The government must be careful not to deter housing associations
This week - as the Labour Party moves closer to discovering exactly how electorally irrelevant it’s about to become - those in the housing association movement, many of whom are undoubtedly the party’s natural supporters, have got through another seven days of dealing with the real-life impact of Labour’s dismal general election defeat.
Because the new all-Conservative administration is proving to be a very tough environment for them indeed. Housing associations had their development grant slashed in the last parliament on the basis they could raise rents to fund their programmes. In this parliament, one of the new government’s first acts was to cut the rents back again - without reinstating the grant, of course. It has left a big black hole in their business plans, and many - as we find out in our interview with Thames Valley’s Geeta Nanda in this week’s print edition - are cutting back development in response. Meanwhile the extension of Right to Buy rules is likely to see their portfolio of social rented homes shrink, potentially impacting on what they can borrow to fund new homes.
Politically, housing associations are used to being kicked from all sides, despite most of them being independent charities set up for a social purpose. They’ve long been distrusted by the left, who see them as a sort of housing equivalent of Academy schools - replacing provision that should come from the state (that is, councils) - while as state-supported bodies, many in the Conservative Party rail against the high salaries often granted to their chief executives.

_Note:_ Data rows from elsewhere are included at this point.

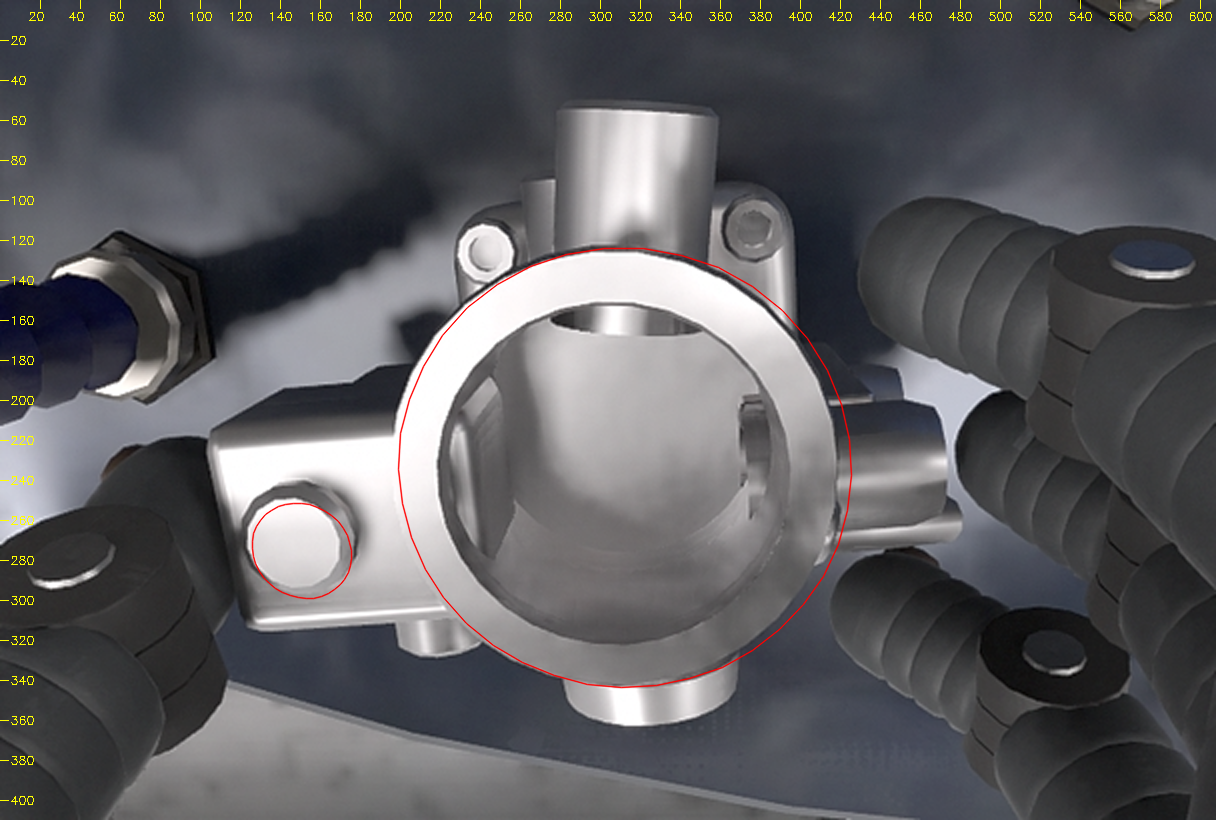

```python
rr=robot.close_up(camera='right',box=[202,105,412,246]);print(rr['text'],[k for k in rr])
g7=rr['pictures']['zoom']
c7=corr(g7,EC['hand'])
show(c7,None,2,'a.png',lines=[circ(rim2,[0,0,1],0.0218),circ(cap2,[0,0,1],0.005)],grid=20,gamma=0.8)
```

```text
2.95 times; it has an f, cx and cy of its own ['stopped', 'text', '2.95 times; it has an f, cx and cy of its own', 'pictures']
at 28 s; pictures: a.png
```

Though it is odd the same rules don’t seem to apply to housebuilders - for example, Berkeley’s Tony Pidgley can pay himself a £23m bonus and the developer’s schemes still attract grant funding without receiving criticism from the same direction.
Politically, housing associations are used to being kicked from all sides
That anomaly aside, there is a view among those that surround the current batch of ministerial policymakers, that the housing association sector is comfortable and complacent - and needs shaking up to become more efficient and more focused on providing new homes. There is undoubtedly some truth in the idea that many housing associations are pretty conservative with their balance sheets; and many of those would argue it is right that they are, given the potential impact on vulnerable tenants if things go wrong.
However, many others such as Thames Valley are increasingly entrepreneurial, commonly using the profits they make on private-sale housing to fund the development of more “affordable” homes. In fact, many are so entrepreneurial that several had to be effectively bailed out by the government’s housing agency at the start of the last recession when sales dried up.
Whatever your view of them, housing associations have grown steadily over the past 30 years to last year produce more than a fifth (22,300) of all the new homes built in England. The sector’s trade association says it can envisage this rocketing so that half of all homes are produced by the sector, given the right policy environment. At the moment, though, this does not appear to be forthcoming.
Nanda is right when she says that the government’s decision to introduce policies that will reduce housing associations’ income is a direct contradiction of the same government’s wish for associations to build more homes. As a sector, housing associations remain a client of vital importance to the construction industry, often taking the lead in pioneering innovative design and construction eschewed by traditional housebuilders, and able to take a more holistic view of the long-term performance of the homes they build. It is abundantly clear to everyone who looks at the housing problem that the economy desperately needs more organisations - whether private, public or non-profit - developing homes, not fewer. The government should be careful it doesn’t achieve exactly the opposite of its intention.